Генеральная проверка (Калчев) - страница 148

Среди плакатов появились и карикатуры. На одной из них профессор узнал себя и свою овчарку, увидел изображение лежащей на подносе отрубленной головы Стамболийского. Люди закружились в хоро. В центре хоровода ухал барабан. Почему они решили плясать как раз перед трибуной? Может, хотят продемонстрировать неуважение к молебну? Или же им все это надоело?

— Что происходит, генерал? И когда же наконец кончится этот молебен? Народ хочет слушать речи, а не молитвы!

— В известном смысле вы правы, — сказал журналист. — Мы должны обуздать стихию, иначе, чего доброго, опозоримся перед гостем.

— Черт с ним, с гостем! — отмахнулся генерал. — О собственной шкуре заботиться надо, а не о госте. А синьору Гольдони не впервые получать по шее, это по его физиономии видно.

Когда запели «Многая лета», профессор облегченно вздохнул:

— Кажется, сейчас кончат! Усильте охрану! И заставьте барабан замолчать! Хватит, наслушались!

— Меры уже приняты, профессор! Я выслал еще один наряд полиции. По-моему, все это — пьяное хулиганье.

— А овчарка не поможет? — спросил журналист.

Они удивленно взглянули на него.

— Может быть, собака поможет? — повторил журналист вопрос, но ему никто не ответил.

Между тем народ за полицейским кордоном продолжал шуметь, волноваться, подобно бурлящему потоку. Плакаты исчезали и появлялись вновь. Голоса то стихали, то усиливались. Барабаны и бубны не смолкали. Человеческое море бурлило, как кипящая лава. Казалось, еще минута, и оно снесет трибуны вместе с министрами, генералами и прочими официальными лицами. Единственной надеждой оставались полицейские кордоны, ограждавшие трибуны со всех сторон.

20

— Но мы спрашиваем, господа, кто дал вам право говорить от имени народа? И что это еще за Единый фронт труда, за который вы вдруг уцепились? Кого вы призываете под ваши обтрепавшиеся знамена?

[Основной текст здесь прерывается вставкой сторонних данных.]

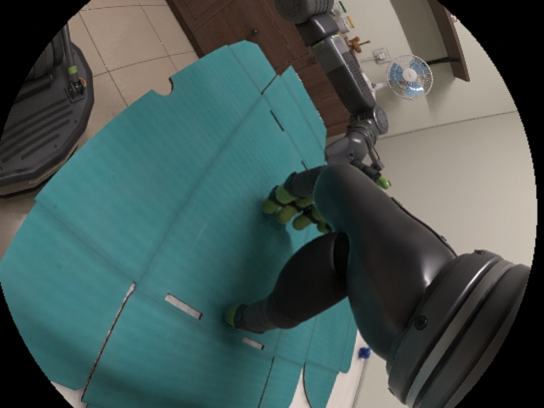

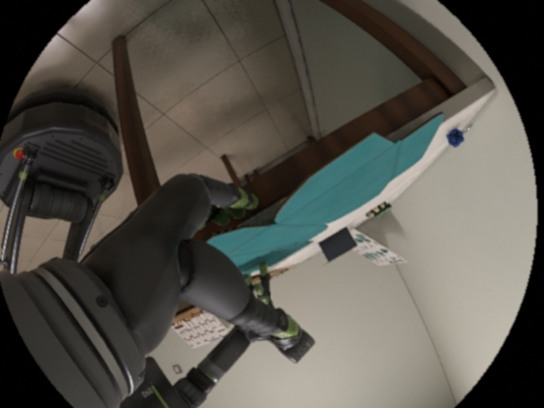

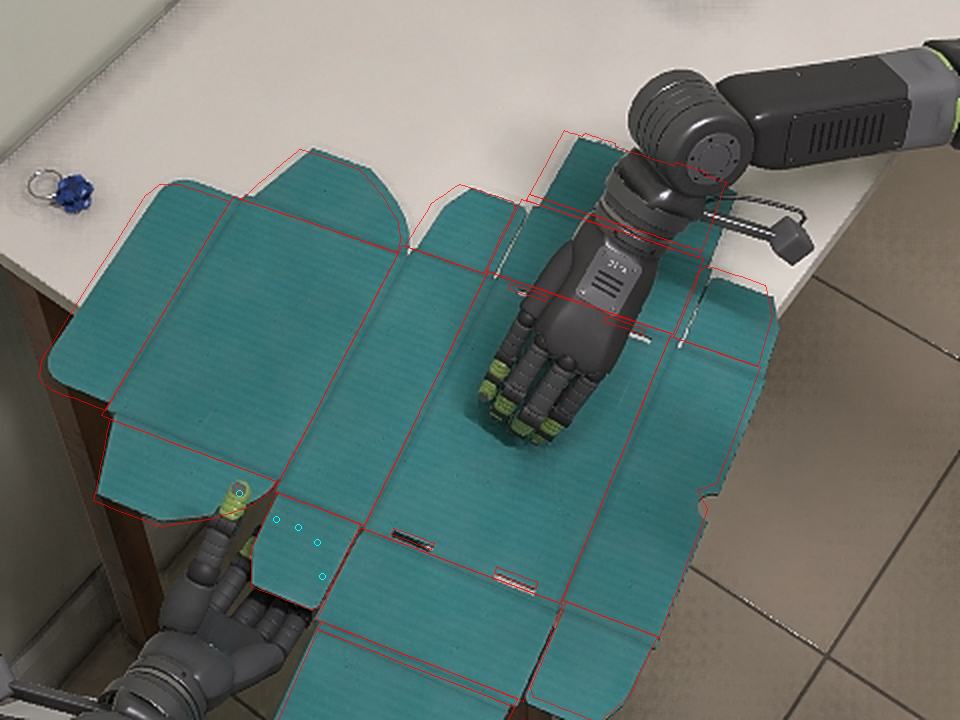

Профессор произносил речь. Он надеялся укротить толпу, покорить народ своим ораторским искусством, как это ему не раз удавалось в университетских аудиториях, хотя в последнее время студенты убегали с его лекций. Логика его не раз вызывала восхищение слушателей, хотя в конце собраний его, как правило, и освистывали… Сейчас он энергично жестикулировал, стараясь перекричать барабаны и зурны.

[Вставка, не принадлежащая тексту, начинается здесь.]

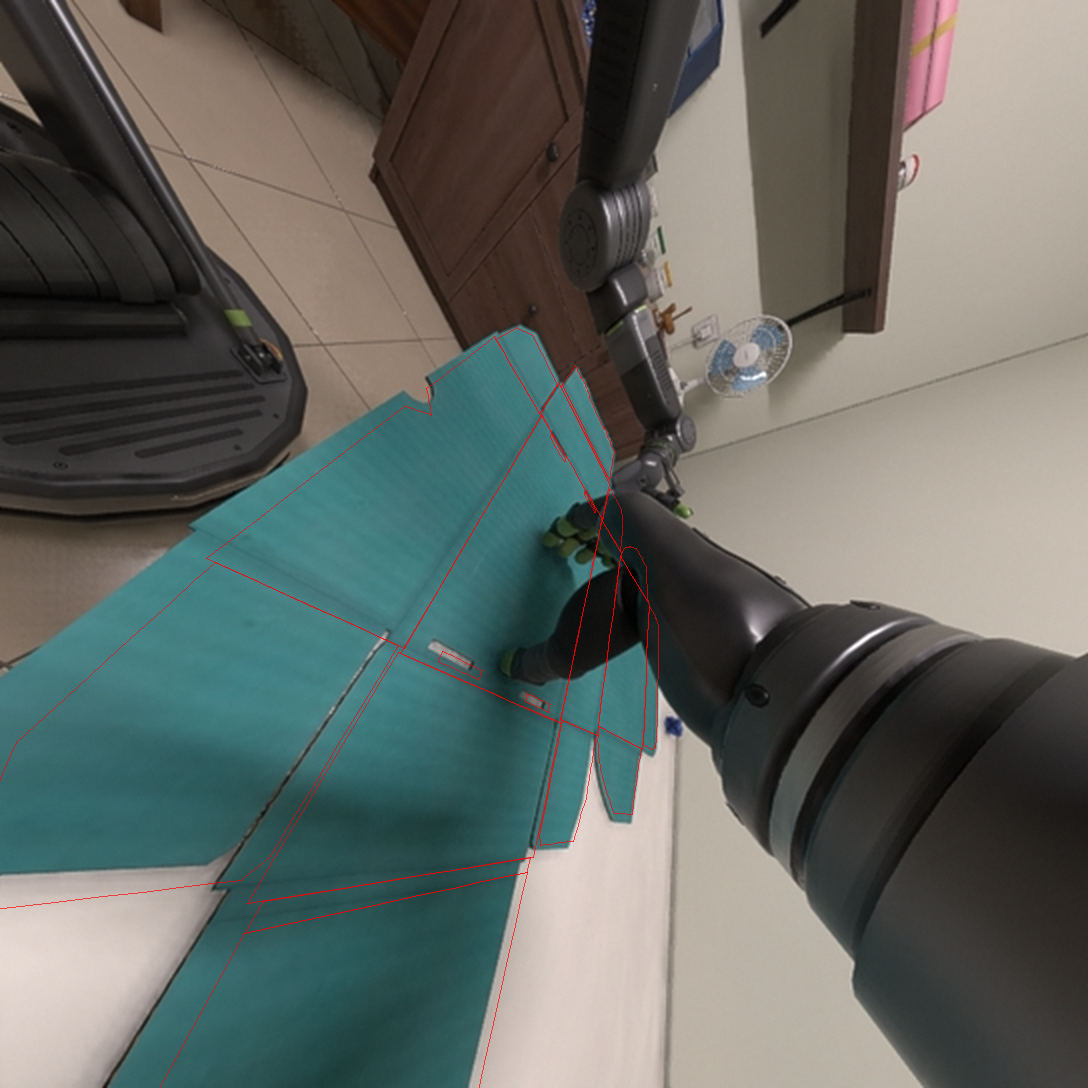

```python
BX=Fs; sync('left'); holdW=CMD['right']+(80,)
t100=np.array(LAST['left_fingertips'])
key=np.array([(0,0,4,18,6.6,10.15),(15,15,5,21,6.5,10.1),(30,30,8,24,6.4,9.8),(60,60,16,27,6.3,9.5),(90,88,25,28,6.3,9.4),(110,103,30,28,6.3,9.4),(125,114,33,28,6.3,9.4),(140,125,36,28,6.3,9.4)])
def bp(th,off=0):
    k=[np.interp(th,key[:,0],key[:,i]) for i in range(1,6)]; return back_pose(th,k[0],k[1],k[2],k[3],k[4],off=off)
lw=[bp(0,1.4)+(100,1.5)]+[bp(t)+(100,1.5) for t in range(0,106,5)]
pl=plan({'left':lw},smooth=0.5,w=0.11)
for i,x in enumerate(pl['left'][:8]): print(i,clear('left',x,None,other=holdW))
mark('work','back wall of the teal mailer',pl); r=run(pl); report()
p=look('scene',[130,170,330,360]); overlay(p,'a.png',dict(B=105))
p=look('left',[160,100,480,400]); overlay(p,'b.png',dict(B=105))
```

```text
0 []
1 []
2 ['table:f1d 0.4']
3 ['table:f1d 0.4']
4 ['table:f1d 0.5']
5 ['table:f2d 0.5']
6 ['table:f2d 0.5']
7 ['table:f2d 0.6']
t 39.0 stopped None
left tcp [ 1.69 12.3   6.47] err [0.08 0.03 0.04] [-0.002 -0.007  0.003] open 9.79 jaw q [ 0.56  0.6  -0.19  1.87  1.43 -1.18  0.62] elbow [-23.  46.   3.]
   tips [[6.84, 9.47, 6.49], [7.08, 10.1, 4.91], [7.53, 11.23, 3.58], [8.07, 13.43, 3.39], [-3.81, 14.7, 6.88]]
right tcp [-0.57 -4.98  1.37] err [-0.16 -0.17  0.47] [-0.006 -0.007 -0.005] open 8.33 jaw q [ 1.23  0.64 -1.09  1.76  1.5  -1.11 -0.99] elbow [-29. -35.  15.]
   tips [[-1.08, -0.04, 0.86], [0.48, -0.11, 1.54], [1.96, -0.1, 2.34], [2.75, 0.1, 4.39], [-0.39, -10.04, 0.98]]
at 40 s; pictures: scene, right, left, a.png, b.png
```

В те годы не было громкоговорителей, какие устанавливаются теперь. Поэтому трибуны располагали в двух, а то и в трех местах. На трибуне, с которой говорил профессор, стояли лишь попы, полицейские и официальные лица. И профессору приходилось изо всех сил кричать, но только обрывки речи долетали до первого и лишь иногда до второго полицейского кордона. Все тонуло в шуме и гаме.